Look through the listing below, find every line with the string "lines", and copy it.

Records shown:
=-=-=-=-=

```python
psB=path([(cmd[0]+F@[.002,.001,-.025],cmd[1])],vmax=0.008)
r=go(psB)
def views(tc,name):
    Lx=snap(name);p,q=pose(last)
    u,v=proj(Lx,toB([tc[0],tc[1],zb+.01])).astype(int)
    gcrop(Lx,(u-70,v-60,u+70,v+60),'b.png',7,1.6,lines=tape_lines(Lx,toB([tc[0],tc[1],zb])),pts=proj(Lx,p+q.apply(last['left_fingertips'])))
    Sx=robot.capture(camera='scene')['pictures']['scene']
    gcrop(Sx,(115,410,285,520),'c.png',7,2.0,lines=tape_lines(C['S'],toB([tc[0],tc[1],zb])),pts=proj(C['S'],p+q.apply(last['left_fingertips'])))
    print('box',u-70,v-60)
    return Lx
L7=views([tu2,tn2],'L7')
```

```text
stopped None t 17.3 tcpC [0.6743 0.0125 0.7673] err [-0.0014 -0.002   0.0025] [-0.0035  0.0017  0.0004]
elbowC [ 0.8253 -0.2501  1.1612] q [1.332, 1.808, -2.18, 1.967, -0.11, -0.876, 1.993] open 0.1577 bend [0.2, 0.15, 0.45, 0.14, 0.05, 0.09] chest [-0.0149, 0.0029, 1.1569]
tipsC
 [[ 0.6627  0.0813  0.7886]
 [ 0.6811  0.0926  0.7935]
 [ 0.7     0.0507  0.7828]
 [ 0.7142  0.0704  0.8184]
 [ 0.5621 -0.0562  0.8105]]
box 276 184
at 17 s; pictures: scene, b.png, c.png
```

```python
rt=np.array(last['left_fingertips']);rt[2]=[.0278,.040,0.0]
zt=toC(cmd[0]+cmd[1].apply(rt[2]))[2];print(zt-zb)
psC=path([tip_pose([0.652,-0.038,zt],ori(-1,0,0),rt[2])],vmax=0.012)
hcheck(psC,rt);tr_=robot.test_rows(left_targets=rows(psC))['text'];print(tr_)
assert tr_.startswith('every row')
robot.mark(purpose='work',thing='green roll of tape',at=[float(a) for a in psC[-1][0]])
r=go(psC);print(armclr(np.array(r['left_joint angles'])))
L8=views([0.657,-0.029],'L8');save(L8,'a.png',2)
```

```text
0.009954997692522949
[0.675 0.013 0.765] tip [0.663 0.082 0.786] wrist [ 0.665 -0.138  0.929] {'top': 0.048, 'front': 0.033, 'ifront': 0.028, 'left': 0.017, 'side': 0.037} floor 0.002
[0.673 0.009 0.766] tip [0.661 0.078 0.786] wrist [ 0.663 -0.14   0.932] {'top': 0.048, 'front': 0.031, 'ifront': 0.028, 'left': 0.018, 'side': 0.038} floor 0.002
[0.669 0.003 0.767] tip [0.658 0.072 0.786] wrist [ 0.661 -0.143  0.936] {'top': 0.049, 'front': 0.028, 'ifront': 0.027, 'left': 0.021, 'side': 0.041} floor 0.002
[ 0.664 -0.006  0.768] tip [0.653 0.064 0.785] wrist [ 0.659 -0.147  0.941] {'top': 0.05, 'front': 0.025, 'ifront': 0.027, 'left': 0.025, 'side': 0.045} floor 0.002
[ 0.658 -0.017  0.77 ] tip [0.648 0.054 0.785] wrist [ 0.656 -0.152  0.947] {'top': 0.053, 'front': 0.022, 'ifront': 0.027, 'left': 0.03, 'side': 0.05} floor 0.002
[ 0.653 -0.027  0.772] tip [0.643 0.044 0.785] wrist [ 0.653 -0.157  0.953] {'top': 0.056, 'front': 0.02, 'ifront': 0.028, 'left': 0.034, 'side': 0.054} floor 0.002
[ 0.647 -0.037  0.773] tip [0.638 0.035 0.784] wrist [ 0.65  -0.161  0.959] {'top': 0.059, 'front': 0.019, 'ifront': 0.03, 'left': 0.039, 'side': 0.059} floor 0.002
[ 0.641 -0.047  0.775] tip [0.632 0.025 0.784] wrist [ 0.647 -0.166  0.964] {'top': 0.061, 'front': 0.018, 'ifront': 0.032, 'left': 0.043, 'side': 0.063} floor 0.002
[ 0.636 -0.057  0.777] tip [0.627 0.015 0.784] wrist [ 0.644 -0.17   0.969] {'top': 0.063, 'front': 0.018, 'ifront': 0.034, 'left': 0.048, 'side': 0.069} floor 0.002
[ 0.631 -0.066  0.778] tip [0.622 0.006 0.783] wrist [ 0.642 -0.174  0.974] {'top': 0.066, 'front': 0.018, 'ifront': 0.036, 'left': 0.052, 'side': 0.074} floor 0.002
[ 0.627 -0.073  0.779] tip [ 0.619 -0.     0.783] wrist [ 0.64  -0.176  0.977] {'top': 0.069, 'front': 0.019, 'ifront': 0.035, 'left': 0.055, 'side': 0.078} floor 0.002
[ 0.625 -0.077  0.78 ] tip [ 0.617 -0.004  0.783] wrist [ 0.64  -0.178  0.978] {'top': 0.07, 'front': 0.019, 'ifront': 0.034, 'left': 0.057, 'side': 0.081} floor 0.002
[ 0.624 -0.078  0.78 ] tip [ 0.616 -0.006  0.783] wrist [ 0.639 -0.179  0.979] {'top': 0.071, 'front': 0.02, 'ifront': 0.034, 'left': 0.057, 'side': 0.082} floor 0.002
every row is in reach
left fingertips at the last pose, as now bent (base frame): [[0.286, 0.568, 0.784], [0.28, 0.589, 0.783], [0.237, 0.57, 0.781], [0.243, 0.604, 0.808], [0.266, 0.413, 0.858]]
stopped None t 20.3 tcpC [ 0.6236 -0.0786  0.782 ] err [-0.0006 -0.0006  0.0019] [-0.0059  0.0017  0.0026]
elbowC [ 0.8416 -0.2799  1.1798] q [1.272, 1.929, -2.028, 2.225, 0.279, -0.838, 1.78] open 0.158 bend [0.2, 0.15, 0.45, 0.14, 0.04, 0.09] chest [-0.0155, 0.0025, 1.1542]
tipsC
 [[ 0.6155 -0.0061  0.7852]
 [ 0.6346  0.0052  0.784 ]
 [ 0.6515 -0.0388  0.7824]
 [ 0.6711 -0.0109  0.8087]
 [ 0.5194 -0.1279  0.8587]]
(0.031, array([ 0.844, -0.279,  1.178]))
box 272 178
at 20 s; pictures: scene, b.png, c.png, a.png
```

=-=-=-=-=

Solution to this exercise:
    gcrop(Lx,(u-70,v-60,u+70,v+60),'b.png',7,1.6,lines=tape_lines(Lx,toB([tc[0],tc[1],zb])),pts=proj(Lx,p+q.apply(last['left_fingertips'])))
    gcrop(Sx,(115,410,285,520),'c.png',7,2.0,lines=tape_lines(C['S'],toB([tc[0],tc[1],zb])),pts=proj(C['S'],p+q.apply(last['left_fingertips'])))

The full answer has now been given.